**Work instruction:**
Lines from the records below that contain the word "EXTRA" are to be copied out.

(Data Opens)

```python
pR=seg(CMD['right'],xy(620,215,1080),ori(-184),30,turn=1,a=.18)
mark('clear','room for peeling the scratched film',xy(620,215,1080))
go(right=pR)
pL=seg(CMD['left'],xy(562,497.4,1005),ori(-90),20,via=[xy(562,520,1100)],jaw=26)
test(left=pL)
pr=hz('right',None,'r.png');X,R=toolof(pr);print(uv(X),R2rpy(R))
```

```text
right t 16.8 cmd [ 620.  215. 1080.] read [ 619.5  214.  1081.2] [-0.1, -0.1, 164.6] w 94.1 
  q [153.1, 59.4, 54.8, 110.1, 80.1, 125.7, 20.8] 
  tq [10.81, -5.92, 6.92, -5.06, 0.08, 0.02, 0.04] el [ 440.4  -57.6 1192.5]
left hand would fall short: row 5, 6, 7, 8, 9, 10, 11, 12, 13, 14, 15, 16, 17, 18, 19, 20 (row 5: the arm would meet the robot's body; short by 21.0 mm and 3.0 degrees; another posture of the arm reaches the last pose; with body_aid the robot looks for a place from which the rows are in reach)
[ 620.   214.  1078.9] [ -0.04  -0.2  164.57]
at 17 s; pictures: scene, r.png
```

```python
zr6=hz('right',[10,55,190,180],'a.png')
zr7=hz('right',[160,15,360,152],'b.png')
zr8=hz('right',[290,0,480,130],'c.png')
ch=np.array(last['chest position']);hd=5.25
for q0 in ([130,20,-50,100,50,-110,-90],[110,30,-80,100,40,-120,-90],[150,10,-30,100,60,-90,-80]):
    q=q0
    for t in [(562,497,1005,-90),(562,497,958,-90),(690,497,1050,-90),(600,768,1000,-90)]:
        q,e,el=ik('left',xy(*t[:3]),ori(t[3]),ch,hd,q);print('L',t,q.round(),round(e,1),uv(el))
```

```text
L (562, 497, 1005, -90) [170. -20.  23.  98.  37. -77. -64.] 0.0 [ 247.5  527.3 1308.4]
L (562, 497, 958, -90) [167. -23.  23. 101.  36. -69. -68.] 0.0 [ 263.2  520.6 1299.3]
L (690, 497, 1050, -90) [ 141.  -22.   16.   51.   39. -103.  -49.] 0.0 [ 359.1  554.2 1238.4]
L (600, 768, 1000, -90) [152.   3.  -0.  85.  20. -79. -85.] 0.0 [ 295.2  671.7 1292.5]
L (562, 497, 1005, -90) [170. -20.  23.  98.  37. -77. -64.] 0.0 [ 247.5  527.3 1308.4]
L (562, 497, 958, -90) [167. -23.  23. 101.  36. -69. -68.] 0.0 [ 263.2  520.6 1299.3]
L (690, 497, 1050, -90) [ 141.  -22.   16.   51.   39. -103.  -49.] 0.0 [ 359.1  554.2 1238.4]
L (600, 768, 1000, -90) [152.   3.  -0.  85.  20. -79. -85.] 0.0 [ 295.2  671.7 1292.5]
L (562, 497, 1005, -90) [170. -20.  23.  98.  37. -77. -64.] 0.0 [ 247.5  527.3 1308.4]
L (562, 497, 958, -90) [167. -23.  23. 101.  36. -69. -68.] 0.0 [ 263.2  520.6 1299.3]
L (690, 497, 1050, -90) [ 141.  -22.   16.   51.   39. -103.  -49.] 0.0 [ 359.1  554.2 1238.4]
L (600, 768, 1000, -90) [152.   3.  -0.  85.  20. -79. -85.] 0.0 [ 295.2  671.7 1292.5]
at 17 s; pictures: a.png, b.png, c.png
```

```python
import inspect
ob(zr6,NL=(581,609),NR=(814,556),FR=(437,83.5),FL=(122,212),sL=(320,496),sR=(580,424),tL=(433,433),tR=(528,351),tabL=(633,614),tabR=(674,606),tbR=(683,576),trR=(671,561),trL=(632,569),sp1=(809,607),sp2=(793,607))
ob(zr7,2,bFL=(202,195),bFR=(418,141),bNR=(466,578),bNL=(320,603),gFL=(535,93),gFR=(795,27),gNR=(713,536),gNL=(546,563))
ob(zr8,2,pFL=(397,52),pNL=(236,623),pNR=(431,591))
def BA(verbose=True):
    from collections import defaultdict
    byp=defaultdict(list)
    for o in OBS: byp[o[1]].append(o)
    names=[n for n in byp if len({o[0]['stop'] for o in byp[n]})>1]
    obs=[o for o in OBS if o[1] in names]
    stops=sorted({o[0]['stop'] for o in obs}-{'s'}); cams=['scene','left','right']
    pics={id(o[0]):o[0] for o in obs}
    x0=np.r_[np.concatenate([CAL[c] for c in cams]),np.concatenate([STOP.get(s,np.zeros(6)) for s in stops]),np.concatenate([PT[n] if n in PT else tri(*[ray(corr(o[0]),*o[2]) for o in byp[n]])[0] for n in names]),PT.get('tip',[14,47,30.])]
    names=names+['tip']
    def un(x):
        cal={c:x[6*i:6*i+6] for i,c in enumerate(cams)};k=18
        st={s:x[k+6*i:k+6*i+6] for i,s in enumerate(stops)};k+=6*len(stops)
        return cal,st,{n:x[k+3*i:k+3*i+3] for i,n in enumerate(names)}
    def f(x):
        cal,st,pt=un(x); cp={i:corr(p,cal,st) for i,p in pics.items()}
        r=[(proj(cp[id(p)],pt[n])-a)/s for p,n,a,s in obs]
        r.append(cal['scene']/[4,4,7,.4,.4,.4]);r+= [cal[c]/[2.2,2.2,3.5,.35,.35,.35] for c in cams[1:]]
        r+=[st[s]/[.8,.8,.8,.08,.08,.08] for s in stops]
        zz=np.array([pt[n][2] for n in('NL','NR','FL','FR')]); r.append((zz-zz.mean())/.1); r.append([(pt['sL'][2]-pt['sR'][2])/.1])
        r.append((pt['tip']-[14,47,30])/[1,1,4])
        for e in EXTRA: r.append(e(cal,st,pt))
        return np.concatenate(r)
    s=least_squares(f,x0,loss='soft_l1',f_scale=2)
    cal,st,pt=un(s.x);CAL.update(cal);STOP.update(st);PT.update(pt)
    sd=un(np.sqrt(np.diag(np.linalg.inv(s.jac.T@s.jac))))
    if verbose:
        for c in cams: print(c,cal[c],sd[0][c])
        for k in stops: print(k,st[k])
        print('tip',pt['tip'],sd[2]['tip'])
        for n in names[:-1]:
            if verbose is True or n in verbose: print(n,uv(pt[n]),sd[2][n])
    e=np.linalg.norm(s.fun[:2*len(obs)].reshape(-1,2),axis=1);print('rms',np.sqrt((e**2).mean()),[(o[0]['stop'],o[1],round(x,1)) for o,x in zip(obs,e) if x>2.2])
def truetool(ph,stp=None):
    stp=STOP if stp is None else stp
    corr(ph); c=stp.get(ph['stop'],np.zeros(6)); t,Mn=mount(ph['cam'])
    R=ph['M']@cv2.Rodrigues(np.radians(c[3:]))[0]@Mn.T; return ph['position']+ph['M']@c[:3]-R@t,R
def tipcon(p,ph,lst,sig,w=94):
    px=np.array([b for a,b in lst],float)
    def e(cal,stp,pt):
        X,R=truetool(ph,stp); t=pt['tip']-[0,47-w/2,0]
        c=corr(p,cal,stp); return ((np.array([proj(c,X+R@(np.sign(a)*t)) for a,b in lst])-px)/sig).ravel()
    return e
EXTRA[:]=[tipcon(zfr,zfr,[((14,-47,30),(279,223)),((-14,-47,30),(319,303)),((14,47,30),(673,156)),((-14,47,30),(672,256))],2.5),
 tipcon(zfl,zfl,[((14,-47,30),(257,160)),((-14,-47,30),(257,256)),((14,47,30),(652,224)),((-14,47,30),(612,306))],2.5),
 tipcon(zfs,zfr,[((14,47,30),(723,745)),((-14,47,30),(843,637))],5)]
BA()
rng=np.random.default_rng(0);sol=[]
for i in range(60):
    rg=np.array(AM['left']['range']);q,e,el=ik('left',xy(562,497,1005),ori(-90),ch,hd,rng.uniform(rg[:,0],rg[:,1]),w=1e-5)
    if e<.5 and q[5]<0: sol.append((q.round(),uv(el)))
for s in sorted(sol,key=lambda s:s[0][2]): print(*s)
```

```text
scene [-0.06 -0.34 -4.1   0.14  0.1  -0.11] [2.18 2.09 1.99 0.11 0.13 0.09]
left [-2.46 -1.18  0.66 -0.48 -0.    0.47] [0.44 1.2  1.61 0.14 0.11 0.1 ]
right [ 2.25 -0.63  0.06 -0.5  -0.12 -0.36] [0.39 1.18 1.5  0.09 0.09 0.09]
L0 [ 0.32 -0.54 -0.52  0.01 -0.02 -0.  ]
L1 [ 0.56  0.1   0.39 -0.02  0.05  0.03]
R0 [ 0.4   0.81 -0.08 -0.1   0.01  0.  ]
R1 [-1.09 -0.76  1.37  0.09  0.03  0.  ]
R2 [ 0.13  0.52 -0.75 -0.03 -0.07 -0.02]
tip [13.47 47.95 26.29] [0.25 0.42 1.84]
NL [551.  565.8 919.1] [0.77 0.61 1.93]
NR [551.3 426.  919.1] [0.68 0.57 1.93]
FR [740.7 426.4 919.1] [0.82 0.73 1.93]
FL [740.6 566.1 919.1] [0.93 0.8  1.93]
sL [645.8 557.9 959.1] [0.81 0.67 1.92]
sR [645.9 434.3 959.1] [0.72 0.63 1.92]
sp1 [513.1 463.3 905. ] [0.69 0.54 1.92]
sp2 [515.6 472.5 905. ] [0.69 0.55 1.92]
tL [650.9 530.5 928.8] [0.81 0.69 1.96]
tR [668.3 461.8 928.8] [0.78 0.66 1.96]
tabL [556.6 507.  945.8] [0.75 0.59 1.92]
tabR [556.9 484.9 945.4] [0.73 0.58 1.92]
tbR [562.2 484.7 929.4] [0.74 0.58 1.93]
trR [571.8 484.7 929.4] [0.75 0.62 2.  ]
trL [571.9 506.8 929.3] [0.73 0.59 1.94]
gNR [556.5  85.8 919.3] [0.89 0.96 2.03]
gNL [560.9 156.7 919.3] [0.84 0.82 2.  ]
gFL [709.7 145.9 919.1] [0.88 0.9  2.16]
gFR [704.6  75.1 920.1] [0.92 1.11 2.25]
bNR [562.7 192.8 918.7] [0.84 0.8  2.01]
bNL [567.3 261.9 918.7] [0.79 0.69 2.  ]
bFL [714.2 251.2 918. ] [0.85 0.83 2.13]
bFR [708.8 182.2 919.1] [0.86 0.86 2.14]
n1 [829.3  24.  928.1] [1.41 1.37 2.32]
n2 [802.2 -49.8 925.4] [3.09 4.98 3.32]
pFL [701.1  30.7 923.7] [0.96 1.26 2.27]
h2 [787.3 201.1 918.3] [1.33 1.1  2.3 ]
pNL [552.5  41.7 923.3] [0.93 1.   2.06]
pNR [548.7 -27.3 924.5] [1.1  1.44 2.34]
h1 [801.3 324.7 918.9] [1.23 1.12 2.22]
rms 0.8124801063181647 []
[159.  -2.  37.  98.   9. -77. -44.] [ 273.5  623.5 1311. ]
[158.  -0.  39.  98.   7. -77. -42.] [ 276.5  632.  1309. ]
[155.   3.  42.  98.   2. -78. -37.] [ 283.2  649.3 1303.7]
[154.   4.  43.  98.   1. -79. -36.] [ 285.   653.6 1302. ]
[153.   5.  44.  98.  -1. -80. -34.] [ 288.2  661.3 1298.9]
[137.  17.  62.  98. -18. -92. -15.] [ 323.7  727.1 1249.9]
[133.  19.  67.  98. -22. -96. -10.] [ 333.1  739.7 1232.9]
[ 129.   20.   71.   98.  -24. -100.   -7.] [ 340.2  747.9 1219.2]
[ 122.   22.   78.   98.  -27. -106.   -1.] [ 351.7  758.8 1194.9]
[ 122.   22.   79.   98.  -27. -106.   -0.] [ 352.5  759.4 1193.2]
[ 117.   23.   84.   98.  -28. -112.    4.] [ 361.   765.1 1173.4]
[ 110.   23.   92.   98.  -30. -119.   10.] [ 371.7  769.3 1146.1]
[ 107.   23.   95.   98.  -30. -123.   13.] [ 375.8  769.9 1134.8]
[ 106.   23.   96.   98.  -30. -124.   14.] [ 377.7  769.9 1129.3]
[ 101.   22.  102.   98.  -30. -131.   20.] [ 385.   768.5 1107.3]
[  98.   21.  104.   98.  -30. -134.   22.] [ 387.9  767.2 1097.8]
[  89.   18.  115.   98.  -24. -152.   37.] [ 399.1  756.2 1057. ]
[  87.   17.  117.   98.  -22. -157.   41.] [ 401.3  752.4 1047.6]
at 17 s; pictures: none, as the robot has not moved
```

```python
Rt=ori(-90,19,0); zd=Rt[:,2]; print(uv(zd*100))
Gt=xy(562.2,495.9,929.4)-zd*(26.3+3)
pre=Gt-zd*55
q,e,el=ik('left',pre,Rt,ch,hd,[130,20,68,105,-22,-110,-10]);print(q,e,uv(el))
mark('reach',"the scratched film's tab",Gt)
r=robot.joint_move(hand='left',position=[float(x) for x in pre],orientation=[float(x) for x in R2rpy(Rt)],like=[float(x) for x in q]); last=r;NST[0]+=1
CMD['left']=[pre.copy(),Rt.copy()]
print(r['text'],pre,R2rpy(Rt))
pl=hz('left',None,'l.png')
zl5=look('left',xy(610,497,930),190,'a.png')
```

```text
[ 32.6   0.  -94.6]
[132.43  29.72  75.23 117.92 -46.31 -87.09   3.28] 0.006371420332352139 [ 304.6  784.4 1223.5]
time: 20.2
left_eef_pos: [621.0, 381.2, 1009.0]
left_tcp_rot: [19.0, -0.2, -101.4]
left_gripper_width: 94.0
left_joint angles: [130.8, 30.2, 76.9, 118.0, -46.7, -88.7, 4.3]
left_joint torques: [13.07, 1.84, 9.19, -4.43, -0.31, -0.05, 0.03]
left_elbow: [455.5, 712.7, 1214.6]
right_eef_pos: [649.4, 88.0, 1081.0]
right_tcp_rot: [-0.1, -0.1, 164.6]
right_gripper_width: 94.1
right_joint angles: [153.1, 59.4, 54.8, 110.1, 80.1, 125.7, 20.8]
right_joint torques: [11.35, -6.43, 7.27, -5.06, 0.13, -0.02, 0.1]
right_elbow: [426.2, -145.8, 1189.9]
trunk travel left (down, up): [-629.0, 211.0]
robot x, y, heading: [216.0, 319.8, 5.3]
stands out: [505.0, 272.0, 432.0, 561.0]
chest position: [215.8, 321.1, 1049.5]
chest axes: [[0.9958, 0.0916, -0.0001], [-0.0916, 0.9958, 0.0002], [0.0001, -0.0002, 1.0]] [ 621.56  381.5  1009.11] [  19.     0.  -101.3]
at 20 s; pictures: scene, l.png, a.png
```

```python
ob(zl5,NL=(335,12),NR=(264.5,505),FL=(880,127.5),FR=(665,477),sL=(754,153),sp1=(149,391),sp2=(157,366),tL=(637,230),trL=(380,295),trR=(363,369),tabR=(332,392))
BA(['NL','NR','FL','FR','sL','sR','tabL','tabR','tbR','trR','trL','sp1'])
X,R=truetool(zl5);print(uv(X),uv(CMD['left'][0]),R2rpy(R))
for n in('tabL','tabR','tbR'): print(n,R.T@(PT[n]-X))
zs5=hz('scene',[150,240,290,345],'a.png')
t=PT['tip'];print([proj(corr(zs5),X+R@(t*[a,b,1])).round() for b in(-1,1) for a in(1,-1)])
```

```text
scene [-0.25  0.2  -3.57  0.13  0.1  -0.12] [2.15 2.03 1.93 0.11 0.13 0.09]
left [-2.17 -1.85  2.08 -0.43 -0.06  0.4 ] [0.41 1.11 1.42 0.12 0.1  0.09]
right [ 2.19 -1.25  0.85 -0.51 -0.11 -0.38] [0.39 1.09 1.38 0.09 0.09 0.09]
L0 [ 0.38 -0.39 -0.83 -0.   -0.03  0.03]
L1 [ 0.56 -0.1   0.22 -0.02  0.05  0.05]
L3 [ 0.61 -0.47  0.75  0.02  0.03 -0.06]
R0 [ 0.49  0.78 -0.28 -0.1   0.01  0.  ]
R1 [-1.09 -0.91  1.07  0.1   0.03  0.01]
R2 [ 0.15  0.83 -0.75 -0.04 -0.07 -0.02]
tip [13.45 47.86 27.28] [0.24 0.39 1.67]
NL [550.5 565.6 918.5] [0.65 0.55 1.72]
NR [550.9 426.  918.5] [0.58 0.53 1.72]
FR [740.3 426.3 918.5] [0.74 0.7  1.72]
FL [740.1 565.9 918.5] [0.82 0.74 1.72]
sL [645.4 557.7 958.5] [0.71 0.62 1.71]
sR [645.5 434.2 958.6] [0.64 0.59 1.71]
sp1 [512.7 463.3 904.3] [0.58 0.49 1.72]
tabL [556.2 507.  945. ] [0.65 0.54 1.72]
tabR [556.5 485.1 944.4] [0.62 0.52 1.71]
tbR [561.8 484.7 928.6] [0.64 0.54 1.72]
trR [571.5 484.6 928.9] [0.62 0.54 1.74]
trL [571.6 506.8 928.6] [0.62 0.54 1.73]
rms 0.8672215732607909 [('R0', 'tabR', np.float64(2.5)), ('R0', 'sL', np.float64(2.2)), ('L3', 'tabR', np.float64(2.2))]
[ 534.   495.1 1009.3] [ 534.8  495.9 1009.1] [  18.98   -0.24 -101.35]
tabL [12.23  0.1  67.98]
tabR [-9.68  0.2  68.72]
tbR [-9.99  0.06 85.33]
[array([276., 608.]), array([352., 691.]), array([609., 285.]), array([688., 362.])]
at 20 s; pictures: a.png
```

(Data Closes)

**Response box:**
        for e in EXTRA: r.append(e(cal,st,pt))
EXTRA[:]=[tipcon(zfr,zfr,[((14,-47,30),(279,223)),((-14,-47,30),(319,303)),((14,47,30),(673,156)),((-14,47,30),(672,256))],2.5),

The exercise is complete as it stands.